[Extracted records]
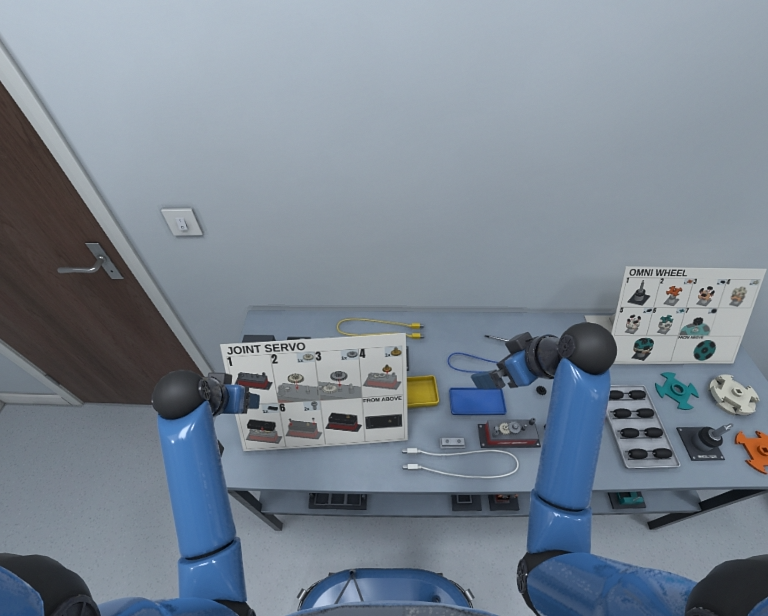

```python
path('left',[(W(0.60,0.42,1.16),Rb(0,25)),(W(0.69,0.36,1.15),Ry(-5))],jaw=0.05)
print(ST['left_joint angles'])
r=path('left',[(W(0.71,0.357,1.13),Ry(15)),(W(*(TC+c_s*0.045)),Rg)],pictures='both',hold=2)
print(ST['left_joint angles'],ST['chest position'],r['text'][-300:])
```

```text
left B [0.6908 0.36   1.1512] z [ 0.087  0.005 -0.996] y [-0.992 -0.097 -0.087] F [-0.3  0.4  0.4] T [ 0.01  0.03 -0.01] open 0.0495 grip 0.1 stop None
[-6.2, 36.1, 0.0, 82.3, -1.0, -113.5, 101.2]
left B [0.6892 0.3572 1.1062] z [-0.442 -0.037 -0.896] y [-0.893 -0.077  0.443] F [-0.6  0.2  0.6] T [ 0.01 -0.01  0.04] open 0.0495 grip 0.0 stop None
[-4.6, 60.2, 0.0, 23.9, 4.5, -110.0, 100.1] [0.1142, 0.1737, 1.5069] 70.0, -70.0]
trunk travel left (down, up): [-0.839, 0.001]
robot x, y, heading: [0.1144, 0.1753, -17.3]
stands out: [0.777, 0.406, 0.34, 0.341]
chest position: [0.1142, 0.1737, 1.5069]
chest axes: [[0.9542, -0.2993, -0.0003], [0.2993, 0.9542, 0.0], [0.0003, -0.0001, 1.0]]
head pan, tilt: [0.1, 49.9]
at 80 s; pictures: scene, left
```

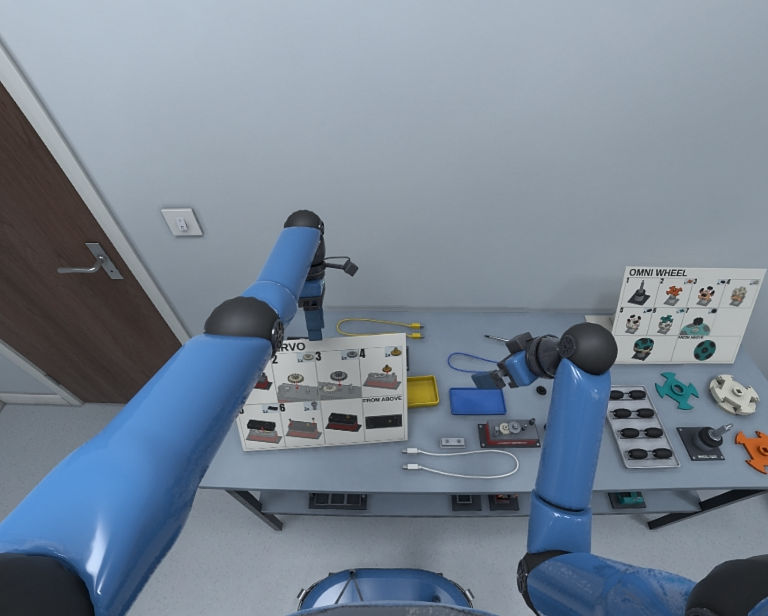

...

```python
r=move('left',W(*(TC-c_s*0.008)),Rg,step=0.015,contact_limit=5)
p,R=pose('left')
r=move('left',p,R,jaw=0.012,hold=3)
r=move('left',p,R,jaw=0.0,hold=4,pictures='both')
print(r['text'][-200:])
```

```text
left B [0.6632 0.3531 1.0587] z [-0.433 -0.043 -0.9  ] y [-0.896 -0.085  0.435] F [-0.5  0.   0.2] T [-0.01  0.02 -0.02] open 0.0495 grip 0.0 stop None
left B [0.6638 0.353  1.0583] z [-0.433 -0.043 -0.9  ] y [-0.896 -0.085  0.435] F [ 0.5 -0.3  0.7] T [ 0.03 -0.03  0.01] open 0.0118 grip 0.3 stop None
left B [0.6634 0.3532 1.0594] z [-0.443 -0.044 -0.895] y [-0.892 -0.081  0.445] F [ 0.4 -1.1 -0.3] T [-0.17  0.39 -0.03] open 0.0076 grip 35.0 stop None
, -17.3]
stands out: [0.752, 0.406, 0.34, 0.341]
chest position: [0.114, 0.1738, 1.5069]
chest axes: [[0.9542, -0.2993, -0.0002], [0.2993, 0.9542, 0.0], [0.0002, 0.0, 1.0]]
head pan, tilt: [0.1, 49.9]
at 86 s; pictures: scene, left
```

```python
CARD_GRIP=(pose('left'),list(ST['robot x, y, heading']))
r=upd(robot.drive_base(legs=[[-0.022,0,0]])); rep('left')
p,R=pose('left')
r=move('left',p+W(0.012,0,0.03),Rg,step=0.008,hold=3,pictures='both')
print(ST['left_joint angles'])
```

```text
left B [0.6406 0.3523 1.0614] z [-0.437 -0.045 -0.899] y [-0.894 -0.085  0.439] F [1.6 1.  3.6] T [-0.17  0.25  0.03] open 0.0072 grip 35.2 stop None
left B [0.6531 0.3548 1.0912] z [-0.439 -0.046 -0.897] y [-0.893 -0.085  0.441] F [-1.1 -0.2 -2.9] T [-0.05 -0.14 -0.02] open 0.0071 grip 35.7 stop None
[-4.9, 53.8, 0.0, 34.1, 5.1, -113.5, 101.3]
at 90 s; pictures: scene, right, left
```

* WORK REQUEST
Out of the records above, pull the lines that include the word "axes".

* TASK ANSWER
chest axes: [[0.9542, -0.2993, -0.0003], [0.2993, 0.9542, 0.0], [0.0003, -0.0001, 1.0]]
chest axes: [[0.9542, -0.2993, -0.0002], [0.2993, 0.9542, 0.0], [0.0002, 0.0, 1.0]]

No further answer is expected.